No family that has lost a child or a mother or a brother to addiction can be told there are no victims. No school or community believes the empty rhetoric that a lost child was "only hurting herself." There are too many innocent victims, from the infants born addicted to the grandparent who stands beside the grave of the child of their child.

Considering all that America knows about drug addiction, only the dishonest or willfully blind can claim that drug trafficking is a non-violent crime. Drug dealing depends on addiction; addicts consume the vast majority of the drug supply; the dealer cultivates users to create more addicts in a murderous cycle.

Drug dealers know drugs will eventually impair judgment and bend free will, altering personality and poisoning bonds to loved ones. We know drug use and addiction degrade millions of lives —impairing education, employment and parenthood. Drugs are at the root of much of the child abuse, endangerment and domestic violence perpetrated against the innocent.

But the destruction is much wider. Addiction and drug dealing ravage whole communities, urban and rural. We need look no further than the daily reports of the heroin epidemic today, or the still-vivid memories of the meth epidemic and the crack epidemic. Drug dealing makes whole neighborhoods war zones, places of economic blight and large-scale victimization. There is no greater single source of actual harm to Americans today — none. The cost of incarcerating drug dealers is small compared to the true cost of their crimes to society.

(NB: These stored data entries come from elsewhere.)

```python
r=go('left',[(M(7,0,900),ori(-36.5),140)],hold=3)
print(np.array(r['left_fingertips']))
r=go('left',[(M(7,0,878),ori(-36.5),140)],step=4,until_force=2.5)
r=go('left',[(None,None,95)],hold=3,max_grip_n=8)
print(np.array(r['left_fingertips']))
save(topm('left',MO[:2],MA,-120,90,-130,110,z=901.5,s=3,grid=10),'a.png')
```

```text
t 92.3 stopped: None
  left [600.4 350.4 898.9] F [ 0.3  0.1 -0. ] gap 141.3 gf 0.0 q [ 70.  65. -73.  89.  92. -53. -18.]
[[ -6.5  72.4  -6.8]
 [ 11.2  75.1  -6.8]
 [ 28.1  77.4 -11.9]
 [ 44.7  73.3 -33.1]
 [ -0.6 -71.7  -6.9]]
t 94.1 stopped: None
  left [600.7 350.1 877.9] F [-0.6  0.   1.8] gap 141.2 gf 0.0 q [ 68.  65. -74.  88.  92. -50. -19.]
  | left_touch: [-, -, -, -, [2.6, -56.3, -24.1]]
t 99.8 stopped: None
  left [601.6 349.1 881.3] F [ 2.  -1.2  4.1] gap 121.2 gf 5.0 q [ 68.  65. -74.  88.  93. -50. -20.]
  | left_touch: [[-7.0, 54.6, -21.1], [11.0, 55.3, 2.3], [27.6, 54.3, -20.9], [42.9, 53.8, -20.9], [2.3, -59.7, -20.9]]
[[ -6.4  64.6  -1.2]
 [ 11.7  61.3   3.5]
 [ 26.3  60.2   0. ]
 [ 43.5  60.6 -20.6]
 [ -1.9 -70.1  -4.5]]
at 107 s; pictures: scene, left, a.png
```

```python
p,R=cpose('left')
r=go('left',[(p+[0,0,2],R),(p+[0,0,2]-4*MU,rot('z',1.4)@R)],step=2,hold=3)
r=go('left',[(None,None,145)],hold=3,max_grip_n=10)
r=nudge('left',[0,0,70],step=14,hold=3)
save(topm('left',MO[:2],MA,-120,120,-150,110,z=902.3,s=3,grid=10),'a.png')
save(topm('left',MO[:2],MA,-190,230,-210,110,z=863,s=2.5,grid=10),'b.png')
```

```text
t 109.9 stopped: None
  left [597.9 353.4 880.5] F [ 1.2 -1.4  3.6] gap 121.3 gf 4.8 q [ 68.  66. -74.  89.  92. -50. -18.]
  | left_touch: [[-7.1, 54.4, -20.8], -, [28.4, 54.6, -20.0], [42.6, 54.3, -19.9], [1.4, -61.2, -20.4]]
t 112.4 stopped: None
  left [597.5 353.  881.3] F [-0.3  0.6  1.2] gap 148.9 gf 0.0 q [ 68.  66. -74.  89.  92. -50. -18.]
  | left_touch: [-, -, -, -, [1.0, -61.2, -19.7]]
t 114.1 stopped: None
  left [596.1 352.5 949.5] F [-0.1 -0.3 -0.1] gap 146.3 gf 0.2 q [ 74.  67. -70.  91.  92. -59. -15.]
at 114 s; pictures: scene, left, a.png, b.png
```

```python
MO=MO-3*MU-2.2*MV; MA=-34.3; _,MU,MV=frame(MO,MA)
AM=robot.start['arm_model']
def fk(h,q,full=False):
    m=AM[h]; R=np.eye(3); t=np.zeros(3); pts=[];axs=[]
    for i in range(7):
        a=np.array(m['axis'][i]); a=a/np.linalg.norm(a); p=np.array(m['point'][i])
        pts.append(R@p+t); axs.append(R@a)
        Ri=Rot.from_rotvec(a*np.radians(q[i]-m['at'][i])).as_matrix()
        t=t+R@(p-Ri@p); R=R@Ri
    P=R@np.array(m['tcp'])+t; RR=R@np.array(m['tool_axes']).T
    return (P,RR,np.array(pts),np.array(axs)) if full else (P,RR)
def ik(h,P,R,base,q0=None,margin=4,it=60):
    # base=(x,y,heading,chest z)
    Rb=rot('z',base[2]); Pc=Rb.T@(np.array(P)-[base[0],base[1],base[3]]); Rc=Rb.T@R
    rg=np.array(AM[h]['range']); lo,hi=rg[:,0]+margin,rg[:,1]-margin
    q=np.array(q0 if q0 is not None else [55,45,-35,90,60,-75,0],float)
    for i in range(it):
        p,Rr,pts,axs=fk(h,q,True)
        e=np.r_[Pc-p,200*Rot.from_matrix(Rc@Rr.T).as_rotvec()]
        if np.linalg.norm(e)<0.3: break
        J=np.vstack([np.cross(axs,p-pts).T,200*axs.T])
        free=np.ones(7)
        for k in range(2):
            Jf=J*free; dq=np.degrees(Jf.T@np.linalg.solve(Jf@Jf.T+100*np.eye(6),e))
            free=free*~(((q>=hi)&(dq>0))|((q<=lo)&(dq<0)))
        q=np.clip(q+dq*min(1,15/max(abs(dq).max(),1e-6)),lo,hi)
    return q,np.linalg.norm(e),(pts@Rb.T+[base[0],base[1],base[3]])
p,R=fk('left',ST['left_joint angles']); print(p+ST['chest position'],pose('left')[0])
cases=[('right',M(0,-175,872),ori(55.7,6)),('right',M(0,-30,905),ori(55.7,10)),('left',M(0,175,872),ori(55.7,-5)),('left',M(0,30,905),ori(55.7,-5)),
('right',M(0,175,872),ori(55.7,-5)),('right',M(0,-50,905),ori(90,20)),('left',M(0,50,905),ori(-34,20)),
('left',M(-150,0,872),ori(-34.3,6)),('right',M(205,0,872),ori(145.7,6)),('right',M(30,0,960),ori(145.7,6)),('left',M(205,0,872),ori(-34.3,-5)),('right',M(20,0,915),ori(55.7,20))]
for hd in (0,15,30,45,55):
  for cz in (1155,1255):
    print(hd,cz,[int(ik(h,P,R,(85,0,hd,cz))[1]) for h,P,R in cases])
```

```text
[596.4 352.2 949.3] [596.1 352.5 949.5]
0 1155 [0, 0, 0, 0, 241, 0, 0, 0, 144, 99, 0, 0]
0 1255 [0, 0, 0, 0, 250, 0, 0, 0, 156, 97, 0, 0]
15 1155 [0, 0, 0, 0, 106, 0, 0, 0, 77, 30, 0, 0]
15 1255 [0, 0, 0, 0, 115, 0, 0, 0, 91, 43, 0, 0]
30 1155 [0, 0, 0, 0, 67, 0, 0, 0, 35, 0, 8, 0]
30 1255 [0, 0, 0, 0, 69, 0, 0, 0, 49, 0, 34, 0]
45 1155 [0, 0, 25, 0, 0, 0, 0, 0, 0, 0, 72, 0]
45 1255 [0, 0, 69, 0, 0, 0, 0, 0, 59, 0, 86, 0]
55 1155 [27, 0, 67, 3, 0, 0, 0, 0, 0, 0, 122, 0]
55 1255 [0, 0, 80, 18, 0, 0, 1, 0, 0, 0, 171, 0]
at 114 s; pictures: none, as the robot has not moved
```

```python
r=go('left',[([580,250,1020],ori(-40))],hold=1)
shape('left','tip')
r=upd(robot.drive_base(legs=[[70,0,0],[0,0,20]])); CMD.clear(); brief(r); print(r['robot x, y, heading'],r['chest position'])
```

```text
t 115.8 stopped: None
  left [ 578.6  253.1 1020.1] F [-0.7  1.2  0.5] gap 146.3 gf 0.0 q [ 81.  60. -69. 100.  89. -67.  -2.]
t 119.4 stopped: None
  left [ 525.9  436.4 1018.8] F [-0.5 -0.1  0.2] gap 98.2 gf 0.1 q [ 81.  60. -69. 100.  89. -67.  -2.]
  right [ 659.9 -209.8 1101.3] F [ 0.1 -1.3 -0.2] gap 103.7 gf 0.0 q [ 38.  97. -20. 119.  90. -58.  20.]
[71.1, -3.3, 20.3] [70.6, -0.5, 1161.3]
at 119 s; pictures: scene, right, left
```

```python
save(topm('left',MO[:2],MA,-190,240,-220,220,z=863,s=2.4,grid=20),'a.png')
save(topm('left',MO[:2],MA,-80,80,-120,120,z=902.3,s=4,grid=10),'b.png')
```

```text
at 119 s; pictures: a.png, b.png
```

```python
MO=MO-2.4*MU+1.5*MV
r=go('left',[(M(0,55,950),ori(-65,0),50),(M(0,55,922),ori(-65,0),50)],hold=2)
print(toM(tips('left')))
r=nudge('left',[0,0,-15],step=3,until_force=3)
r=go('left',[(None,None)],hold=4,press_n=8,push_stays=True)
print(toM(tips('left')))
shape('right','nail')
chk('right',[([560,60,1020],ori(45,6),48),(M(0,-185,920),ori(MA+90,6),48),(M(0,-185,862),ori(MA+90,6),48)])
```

Knowing this, it is an utterly irresponsible effort to release experienced drug dealers from federal prison before they have completed their just sentences, arguing they are merely misguided business people or desperate individuals caught up in an unfair system. The truth about drug dealing is this: It requires cruelty and willful indifference to the visible suffering inflicted on others — over and over again — harming individuals, families and whole communities.